Every 3/4 of a Fortnight, or Some-Such
I go through a fairly high-frequency cycle recently, where I say, “I should learn Haskell. All the cool kids are doing it.” Then I see something like this and my eyes glaze over and roll back into my head.
I pull up a tutorial and they start using that great academic phrase “the lambda calculus,” using “the calculus” in every case, rather than just referring to it as calculus, for goodness’ sake.
I feel like all these functional languages subscribe to a false concept of productivity, namely the assumption that staring at a screen for eight hours and creating a one-liner that solves the problem in a mathematically-interesting manner is somehow superior to banging the same result out in three hours in forty lines of good, old-fashioned procedural or object-oriented code.
I just see no nobility in languages that stick with three to four character built-ins in a way that somehow appears to wax nostalgic rather than push the envelope.
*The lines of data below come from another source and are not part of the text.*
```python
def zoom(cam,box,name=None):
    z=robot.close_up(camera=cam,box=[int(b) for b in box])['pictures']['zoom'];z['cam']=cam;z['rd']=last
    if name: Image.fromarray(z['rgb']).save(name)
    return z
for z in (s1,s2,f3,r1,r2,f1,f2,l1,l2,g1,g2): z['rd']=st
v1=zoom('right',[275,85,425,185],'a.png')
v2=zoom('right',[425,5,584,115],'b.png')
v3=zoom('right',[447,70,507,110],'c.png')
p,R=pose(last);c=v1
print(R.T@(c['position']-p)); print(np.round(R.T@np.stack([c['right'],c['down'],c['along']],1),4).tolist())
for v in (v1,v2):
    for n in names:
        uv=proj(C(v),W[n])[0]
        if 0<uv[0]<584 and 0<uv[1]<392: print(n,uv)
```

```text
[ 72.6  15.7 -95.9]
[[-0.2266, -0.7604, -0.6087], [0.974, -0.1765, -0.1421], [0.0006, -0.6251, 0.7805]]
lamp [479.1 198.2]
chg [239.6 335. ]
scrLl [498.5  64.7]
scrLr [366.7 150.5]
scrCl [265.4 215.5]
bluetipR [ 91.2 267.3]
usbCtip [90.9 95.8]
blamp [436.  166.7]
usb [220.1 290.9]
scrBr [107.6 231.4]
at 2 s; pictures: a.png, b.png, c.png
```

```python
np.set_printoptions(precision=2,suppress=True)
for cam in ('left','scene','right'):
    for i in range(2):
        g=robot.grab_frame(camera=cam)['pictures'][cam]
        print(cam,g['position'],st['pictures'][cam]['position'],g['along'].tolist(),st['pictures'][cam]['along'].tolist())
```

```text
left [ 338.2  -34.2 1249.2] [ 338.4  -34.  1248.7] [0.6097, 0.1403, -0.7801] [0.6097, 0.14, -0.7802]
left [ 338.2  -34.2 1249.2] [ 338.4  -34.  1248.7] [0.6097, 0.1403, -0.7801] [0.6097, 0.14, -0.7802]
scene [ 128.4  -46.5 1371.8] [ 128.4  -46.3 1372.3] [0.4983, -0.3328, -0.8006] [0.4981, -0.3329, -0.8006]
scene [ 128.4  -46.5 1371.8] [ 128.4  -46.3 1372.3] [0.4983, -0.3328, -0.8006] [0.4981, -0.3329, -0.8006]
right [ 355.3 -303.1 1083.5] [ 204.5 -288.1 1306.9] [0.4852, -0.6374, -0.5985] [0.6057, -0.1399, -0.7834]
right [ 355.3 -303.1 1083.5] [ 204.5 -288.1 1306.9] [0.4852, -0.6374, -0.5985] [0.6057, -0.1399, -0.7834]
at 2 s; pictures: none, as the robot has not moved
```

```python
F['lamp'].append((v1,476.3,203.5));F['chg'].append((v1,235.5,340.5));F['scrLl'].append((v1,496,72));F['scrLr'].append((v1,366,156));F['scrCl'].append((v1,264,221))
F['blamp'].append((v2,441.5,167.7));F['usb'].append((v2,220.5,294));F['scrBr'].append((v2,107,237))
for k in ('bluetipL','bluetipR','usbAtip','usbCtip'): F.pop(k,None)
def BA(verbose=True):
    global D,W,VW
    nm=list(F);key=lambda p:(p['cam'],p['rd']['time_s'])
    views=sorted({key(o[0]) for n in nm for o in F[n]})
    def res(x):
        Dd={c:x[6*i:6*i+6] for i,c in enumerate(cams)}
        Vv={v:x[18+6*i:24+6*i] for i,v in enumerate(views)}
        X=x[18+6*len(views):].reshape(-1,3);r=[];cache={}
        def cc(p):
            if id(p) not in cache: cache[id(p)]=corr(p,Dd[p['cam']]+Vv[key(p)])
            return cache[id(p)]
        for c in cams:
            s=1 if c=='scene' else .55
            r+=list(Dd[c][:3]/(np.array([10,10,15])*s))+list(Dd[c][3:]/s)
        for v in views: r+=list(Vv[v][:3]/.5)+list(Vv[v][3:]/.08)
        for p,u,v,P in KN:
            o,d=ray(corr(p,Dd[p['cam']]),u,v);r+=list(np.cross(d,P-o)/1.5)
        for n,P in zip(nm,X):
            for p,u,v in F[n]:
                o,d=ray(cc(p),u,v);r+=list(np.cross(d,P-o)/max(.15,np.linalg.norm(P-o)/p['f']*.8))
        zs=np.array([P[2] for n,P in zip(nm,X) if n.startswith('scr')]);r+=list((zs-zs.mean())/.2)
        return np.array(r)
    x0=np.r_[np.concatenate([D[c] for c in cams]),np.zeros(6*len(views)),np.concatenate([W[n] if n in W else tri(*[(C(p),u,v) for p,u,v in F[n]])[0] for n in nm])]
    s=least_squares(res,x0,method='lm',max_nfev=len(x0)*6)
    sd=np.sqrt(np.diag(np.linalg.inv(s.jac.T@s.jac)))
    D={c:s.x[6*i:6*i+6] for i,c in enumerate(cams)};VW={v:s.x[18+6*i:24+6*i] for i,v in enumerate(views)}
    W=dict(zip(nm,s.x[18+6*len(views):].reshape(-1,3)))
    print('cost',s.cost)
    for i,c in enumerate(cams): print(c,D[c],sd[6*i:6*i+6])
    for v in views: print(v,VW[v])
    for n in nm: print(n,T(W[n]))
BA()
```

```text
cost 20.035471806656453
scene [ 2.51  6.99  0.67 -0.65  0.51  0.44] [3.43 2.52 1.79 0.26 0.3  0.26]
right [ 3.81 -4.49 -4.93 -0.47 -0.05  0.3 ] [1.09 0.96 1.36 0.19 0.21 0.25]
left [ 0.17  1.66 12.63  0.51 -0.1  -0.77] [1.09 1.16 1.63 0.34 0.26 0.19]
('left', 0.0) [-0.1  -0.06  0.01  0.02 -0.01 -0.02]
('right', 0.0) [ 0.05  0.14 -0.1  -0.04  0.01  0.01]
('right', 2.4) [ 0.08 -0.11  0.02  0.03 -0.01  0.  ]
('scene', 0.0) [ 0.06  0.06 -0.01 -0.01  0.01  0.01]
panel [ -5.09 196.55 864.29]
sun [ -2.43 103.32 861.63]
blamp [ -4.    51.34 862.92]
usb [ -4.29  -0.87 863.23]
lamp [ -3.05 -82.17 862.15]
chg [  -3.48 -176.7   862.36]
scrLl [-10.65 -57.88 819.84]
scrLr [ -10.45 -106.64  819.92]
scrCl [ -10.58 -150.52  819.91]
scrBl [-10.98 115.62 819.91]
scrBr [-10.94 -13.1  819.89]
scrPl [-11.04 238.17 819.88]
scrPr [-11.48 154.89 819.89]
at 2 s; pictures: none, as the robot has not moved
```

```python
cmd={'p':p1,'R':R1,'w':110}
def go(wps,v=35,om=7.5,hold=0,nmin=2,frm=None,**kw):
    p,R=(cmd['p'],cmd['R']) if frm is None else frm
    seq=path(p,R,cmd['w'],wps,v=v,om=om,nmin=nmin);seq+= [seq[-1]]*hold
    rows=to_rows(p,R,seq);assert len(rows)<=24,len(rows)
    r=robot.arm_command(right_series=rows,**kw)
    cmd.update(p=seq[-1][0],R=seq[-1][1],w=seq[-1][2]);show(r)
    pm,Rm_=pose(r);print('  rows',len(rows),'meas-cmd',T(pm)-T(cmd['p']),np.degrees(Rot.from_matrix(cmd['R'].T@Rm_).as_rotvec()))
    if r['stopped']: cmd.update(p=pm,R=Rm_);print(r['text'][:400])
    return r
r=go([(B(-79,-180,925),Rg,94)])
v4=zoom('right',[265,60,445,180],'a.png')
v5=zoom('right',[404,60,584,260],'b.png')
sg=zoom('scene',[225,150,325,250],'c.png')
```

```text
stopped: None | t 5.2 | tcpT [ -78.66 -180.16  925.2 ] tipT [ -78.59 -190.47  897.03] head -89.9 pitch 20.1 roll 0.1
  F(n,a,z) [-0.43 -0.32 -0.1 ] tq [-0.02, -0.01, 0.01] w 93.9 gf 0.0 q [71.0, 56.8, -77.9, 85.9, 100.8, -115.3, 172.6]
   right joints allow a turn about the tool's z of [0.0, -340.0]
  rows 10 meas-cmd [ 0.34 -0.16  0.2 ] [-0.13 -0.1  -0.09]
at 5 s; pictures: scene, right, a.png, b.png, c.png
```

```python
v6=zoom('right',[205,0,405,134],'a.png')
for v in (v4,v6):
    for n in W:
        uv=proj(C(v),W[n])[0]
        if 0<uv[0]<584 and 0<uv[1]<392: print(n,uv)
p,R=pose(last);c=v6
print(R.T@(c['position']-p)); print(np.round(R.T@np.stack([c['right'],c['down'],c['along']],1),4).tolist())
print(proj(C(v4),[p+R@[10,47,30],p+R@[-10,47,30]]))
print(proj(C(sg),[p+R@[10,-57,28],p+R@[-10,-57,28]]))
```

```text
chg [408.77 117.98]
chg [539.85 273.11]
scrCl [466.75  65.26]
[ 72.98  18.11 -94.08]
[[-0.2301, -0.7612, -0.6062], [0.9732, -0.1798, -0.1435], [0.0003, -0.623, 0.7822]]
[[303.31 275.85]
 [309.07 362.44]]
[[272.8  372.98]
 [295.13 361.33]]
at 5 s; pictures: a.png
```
I don’t know. I’m typically one to exalt the concept of “beautiful code,” getting those indentations and variable names just right, so it has the look of something truly put together, almost in a poetic way. But, this is pretty much the limit of my pretentiousness. Doing things in a cool way just doesn’t have as much charm to me as getting things done.
I also don’t like a type of language whose tutorials are pretty much apologetic that something as simple as I/O just isn’t really suited for the language naturally and requires workarounds only explainable to an intermediate user of that very language.
How do you print “Hello, World” in a program devoid of state? I know it’s possible, but why force it?
In other inquiries, is Sigma truly the best project du jour for whomever wants to exert the energy? Is there a better, cooler, faster option? If so, what? I’m game. To make a game.